Rossami(talk) 07:42, 4 April 2016 (UTC)reply
The above discussion is preserved as an archive of the debate. Please do not modify it. Subsequent comments should be made on the appropriate discussion page.
Northern Chinese
The following is an archived discussion concerning one or more redirects. Please do not modify it. Subsequent comments should be made on an appropriate discussion page (such as the redirect's
talk page or in a
deletion review). No further edits should be made to this section.
Comment@
Prisencolin: can you fill out these RFDs properly? Both your nominations are missing the target information. --
70.51.46.39 (
talk) 05:27, 1 April 2016 (UTC)reply
I don't have any particular target in mind, so I just left it blank. I'm not sure there's some other way of doing this?--
Prisencolin (
talk) 06:00, 1 April 2016 (UTC)reply
It doesn't matter what target you have in mind, it only matters what target it had before you touched it, per the instructions --
70.51.46.39 (
talk) 06:07, 1 April 2016 (UTC)reply
Disambiguate the linguistics people seem to think all terms only mean the linguistics meanings, without any other meaning (as can be seen elsewhere, where there are cultural and ethnic meanings). This could refer to the language, culture, people or adjectivally to the region --
70.51.46.39 (
talk) 05:29, 1 April 2016 (UTC)reply
Keep "Northern Chinese" is a reasonably common synonym for Mandarin. —
kwami (
talk) 01:29, 2 April 2016 (UTC)reply
That is not the only meaning. This mess is created by considering only linguistics, instead of considering all uses --
70.51.46.39 (
talk) 05:19, 2 April 2016 (UTC)reply
Disambiguate the language and the people, at least. The "standard" way we manage that for e.g. the Elbonians is to have
Elbonian language and
Elbonian people as topics, and
Elbonian as a DAB between them (and other things if necessary). (In many other languages this wouldn't be necessary because a grammatical marker would indicate which.)

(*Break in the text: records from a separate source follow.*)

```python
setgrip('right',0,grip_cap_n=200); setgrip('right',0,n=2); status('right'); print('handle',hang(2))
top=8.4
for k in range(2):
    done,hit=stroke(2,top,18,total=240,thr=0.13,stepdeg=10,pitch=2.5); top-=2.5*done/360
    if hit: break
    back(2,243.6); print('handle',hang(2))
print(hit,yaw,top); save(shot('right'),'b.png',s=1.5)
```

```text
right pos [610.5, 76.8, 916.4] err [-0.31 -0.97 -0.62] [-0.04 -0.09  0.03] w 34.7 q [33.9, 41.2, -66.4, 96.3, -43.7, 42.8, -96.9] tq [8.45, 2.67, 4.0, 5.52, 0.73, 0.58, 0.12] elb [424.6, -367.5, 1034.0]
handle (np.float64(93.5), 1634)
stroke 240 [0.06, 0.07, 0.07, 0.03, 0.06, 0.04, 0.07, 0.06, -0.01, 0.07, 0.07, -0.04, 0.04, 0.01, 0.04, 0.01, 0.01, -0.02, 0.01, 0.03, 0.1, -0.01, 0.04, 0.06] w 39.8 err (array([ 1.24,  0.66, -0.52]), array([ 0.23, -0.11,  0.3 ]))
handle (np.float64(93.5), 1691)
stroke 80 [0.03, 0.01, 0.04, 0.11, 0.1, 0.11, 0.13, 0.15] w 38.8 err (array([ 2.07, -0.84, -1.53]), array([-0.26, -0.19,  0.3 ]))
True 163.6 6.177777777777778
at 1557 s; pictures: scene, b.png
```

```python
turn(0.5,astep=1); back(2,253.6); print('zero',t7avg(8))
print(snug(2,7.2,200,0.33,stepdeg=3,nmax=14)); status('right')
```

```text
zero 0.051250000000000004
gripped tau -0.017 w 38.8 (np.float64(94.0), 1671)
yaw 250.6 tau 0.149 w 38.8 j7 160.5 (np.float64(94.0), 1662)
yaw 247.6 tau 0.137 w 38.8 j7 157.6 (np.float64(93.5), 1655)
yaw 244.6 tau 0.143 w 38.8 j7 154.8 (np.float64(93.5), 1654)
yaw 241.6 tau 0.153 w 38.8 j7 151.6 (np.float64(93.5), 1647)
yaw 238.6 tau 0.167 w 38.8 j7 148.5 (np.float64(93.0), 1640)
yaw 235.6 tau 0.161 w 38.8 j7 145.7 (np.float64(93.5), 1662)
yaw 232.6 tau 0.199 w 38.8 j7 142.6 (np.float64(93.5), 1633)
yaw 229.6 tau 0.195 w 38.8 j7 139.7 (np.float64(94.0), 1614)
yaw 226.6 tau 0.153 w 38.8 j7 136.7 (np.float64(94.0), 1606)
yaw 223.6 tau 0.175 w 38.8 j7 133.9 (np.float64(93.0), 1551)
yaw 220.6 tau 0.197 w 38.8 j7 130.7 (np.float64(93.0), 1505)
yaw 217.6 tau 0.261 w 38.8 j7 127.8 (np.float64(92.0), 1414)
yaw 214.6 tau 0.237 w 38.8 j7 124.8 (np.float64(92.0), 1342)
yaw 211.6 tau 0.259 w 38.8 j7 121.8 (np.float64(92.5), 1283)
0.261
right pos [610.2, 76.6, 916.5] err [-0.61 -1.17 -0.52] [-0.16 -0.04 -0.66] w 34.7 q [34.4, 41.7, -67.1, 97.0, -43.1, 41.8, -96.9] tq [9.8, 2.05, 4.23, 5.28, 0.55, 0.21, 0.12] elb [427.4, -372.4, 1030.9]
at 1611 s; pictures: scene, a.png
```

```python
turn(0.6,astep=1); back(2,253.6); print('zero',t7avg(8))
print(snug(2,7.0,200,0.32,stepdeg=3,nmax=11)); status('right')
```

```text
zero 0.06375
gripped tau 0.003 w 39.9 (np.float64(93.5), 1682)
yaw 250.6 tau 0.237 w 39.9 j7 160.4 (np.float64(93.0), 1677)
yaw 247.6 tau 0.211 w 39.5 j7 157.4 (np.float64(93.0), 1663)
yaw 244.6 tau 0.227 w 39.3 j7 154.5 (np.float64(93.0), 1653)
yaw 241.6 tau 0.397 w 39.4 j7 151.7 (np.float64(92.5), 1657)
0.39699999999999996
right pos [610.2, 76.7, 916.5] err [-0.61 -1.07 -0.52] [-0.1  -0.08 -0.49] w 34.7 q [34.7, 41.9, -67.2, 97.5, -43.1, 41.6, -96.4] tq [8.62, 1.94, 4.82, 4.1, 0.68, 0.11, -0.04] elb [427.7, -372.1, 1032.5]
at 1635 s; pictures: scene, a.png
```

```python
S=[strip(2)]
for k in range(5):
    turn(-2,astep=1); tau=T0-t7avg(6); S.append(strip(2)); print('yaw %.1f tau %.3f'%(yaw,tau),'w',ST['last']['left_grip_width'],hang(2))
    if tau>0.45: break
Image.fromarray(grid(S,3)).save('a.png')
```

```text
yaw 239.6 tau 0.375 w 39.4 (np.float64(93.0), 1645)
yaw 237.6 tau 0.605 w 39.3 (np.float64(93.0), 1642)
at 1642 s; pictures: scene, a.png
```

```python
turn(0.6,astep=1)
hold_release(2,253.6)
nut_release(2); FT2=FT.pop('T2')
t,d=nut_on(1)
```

We have Northern Chinese people ->
Northern and southern China, but neither
Northern Chinese language nor
Northern Chinese languages – that's no problem because we could either create them as redirects and DAB via that, if we wanted the sttruggle to continue, or just include this target directly in the DAB. For consistency, if these targets discuss only language aspects they would be better to follow convention and have "language" or "languages" in their titles, but my consensometer indicates that that is unlikely to happen.
Si Trew (
talk) 07:56, 2 April 2016 (UTC)reply
Disambiguate - The reasons given above are compelling. The language is not the same thing as the people, and neither are the same as the area per se (like the geographic nature of the various places within).
CoffeeWithMarkets (
talk) 12:29, 3 April 2016 (UTC)reply
The above discussion is preserved as an archive of the debate. Please do not modify it. Subsequent comments should be made on the appropriate discussion page.